Gray’s book is intended to help all leaders become more convincing communicators. The good news: “Great speakers are made, not born,” he says.
Gray builds his book around the “five keys to speaking like a leader”: Preparation, certainty, passion, engagement and commitment.
Here’s what he means by each “key.”
Preparation: The best speakers are rigorous and disciplined about being prepared for their communication opportunities, says Gray. They take time to think about who their audience is, and what the listeners need to know to respond positively to the message to be delivered. “Winging it” is for losers. According to Gray, “Audiences can tell, astonishingly quickly, whether speakers have taken the time to learn anything about them or not.”
Gray’s secret: as part of your prep, prepare a “nugget” in your message – valuable information that your audience likely doesn’t know.
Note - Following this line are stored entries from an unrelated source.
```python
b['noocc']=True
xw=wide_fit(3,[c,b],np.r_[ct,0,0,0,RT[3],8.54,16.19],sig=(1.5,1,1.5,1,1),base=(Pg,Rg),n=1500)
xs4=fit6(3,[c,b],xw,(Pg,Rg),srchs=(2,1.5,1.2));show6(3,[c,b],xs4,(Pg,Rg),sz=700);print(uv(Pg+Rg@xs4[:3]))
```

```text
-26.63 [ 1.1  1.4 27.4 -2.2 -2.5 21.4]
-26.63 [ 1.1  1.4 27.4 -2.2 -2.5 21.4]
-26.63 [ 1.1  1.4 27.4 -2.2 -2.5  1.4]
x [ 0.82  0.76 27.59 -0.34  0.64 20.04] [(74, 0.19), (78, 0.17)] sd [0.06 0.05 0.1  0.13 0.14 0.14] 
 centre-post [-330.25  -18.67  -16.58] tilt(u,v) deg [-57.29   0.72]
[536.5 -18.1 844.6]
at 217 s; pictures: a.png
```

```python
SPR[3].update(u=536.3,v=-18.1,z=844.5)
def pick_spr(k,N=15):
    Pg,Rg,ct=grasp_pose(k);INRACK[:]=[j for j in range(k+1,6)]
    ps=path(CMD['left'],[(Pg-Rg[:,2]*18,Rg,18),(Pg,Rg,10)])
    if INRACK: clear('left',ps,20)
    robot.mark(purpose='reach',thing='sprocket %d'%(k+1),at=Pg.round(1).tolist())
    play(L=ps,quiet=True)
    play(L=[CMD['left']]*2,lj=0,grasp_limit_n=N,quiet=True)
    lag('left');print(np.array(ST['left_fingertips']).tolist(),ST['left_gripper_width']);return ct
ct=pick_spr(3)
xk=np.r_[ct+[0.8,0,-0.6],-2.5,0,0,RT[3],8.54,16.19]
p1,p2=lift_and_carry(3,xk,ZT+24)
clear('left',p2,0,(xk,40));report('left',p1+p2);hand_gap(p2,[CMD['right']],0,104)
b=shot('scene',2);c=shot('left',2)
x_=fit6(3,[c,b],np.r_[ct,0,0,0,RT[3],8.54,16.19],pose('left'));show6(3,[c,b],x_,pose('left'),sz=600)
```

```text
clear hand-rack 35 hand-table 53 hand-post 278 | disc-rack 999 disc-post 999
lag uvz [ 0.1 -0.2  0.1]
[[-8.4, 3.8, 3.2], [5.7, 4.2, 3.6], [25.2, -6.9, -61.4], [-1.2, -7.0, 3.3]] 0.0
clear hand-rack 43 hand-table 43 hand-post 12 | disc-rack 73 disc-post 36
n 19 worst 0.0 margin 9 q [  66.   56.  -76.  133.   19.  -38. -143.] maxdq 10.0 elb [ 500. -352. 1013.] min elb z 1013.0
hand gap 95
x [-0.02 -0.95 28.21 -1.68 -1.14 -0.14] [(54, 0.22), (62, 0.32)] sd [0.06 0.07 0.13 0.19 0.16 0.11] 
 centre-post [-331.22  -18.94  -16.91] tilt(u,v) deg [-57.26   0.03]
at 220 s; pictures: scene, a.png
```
If you can’t find the nugget, create it – by talking to industry insiders or conducting your own survey (formal or otherwise) to develop new knowledge with which to intrigue your listeners.
Certainty: “Certainty in your presentation means confidence in yourself, in your story, and in your ability to take on any situation,” says Gray. Make sure your audience is ready to hear you (don’t start if they’re still fiddling with their BlackBerrys). Speak with confidence, and offer a personal anecdote early on that demonstrates your personality and builds your credibility.
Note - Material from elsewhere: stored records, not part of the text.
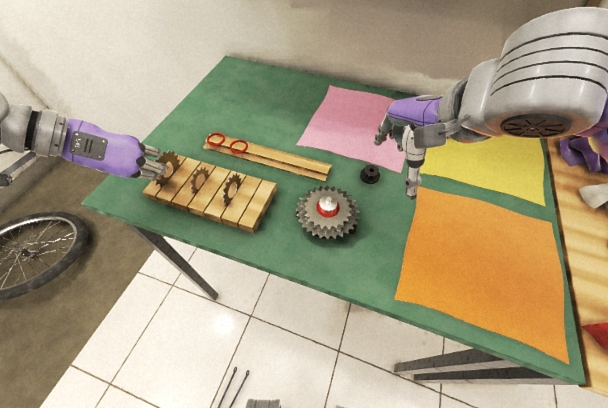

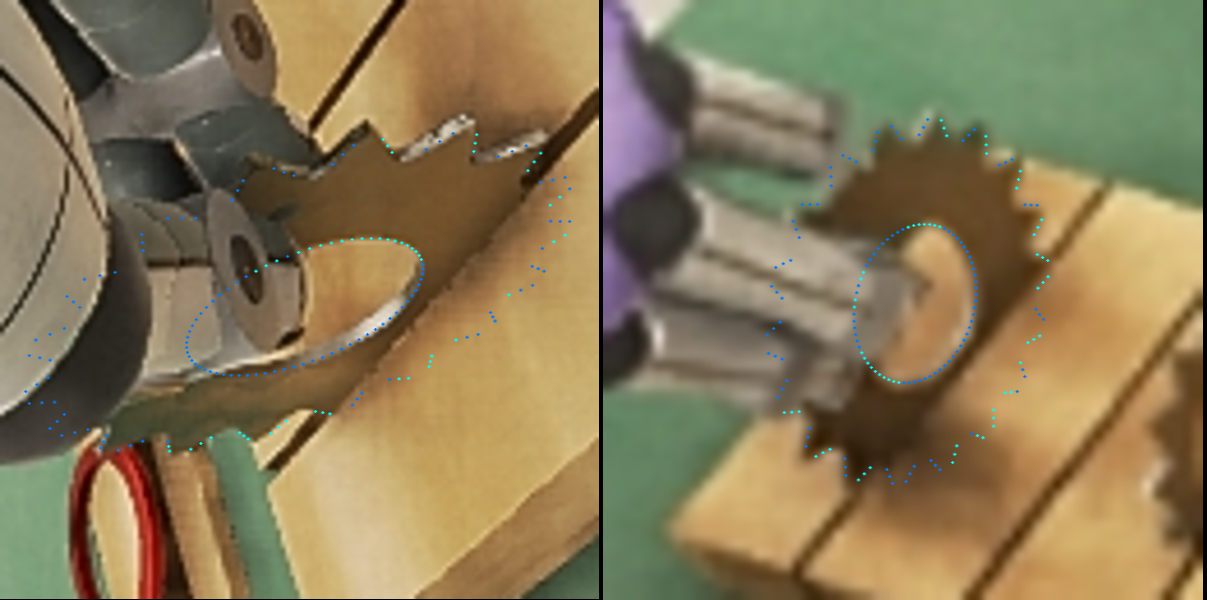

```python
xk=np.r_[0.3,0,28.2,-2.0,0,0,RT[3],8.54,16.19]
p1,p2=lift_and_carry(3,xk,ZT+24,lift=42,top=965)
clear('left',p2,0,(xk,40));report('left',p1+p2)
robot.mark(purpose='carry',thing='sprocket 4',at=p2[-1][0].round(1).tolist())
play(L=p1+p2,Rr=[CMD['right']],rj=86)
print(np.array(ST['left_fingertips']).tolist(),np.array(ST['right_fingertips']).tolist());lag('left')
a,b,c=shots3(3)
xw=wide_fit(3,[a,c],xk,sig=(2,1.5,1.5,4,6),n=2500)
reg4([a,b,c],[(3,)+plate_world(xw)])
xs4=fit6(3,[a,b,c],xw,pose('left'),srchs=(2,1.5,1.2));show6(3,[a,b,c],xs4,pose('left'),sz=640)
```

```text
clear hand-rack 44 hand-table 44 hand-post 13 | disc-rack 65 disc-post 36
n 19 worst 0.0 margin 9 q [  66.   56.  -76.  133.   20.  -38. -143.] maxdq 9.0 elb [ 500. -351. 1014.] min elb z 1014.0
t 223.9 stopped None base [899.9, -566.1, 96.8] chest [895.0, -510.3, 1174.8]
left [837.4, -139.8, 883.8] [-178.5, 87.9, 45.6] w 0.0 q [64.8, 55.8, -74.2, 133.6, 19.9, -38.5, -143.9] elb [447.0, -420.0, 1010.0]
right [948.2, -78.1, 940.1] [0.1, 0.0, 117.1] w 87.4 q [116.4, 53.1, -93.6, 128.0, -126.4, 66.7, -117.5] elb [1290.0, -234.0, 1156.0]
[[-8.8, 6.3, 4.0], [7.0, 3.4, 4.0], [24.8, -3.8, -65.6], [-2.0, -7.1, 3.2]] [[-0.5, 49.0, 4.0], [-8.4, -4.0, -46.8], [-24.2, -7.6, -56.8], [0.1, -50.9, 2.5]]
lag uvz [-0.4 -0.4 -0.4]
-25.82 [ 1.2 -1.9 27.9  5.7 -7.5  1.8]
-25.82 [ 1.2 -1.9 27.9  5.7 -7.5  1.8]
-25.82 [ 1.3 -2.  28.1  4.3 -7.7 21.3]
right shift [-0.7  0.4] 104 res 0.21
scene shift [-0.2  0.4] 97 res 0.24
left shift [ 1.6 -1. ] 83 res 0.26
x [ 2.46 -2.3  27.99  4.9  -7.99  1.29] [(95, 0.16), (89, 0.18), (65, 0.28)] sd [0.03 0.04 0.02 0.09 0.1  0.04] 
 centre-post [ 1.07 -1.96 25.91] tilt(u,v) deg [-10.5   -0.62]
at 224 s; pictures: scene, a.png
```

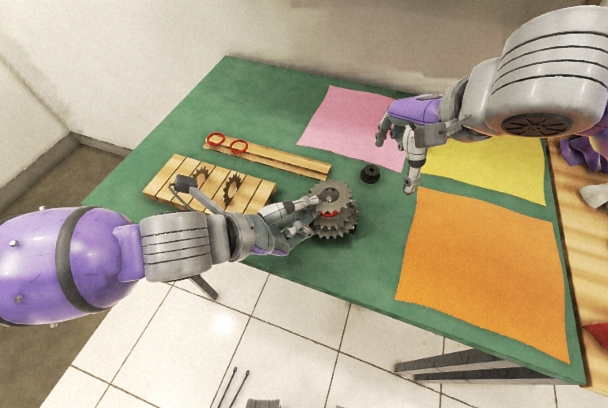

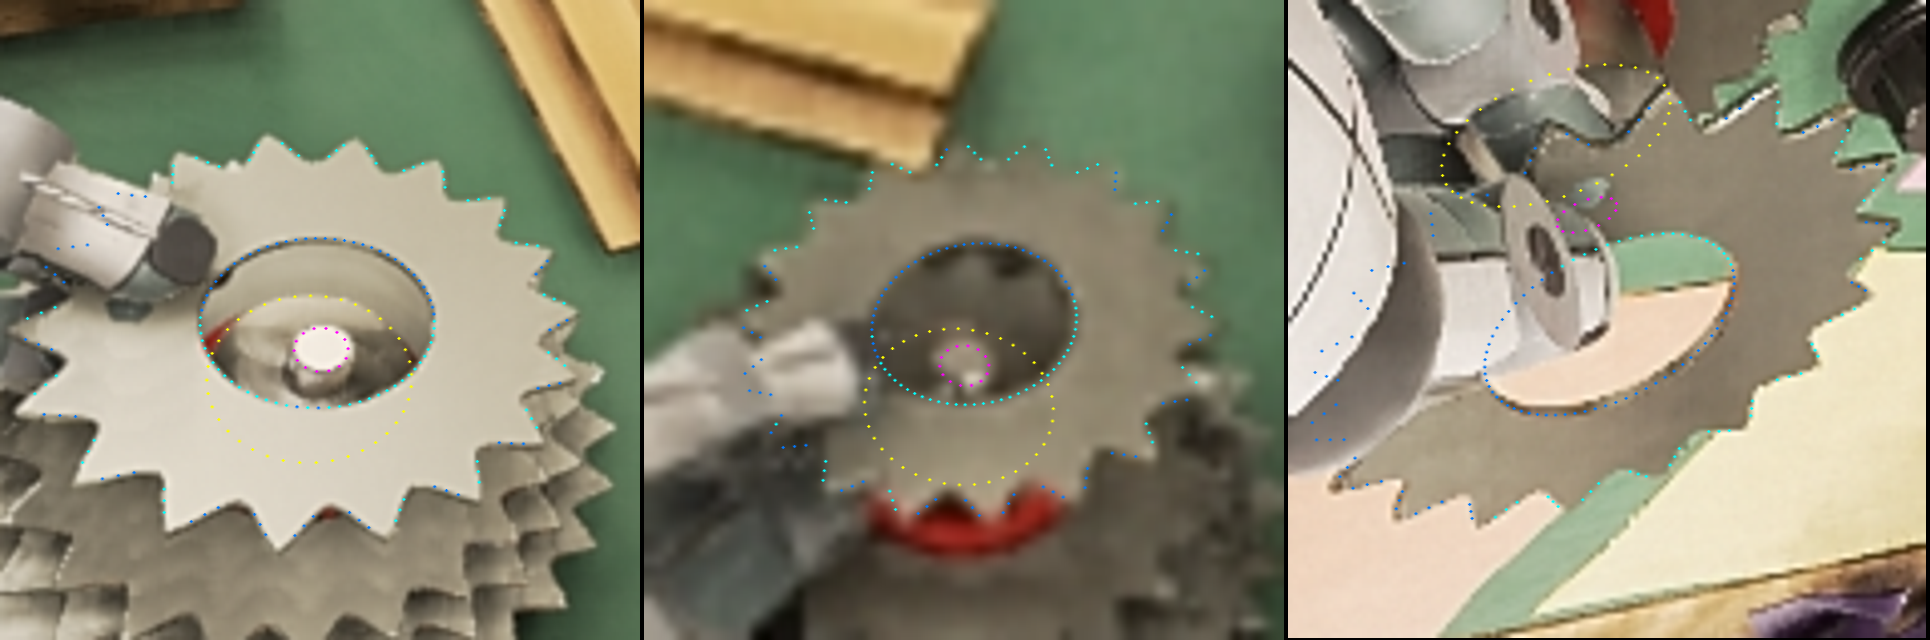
Gray’s tip for developing certainty: speak slowly. Many speakers rush through their presentations, because they have so much fabulous material; by taking it slow, you’re emphasizing your key points and your unshakeable confidence.
Passion: Your words may be pretty, inspiring or challenging, but it’s your passion that will build the relationship with your audience. Don’t let your voice falter or go faint; use a wireless microphone so you are free to move about the platform; and be enthusiastic about every point you make (if there are topics you’re not passionate about, consider leaving them out).
In the middle of a presentation, never ask yourself how you’re doing; ask yourself how your audience is feeling. Build to a strong close, with strong ideas and strong words. Give ’em something to remember you by!
Engagement: Find ways to connect with your audience. Make sure you understand their hopes, their fears. Know who their heroes are; if any are in the audience, take time to salute them. Make eye contact with your audience; overuse the word “You”; use repetition to clarify and reinforce key messages.
If your presentation has been recorded, review it as soon as you can. Note especially where you engaged the audience, and where you think you started to lose them. If they’re not engaged, you haven’t done your job.
Commitment: Speaking like a leader isn’t just for the podium: “It demands that you communicate with excellence in every situation imaginable, whether the audience consists of one or one thousand.” Be definitive, says Gray; think solutions; and stay optimistic. Pessimists don’t inspire anyone.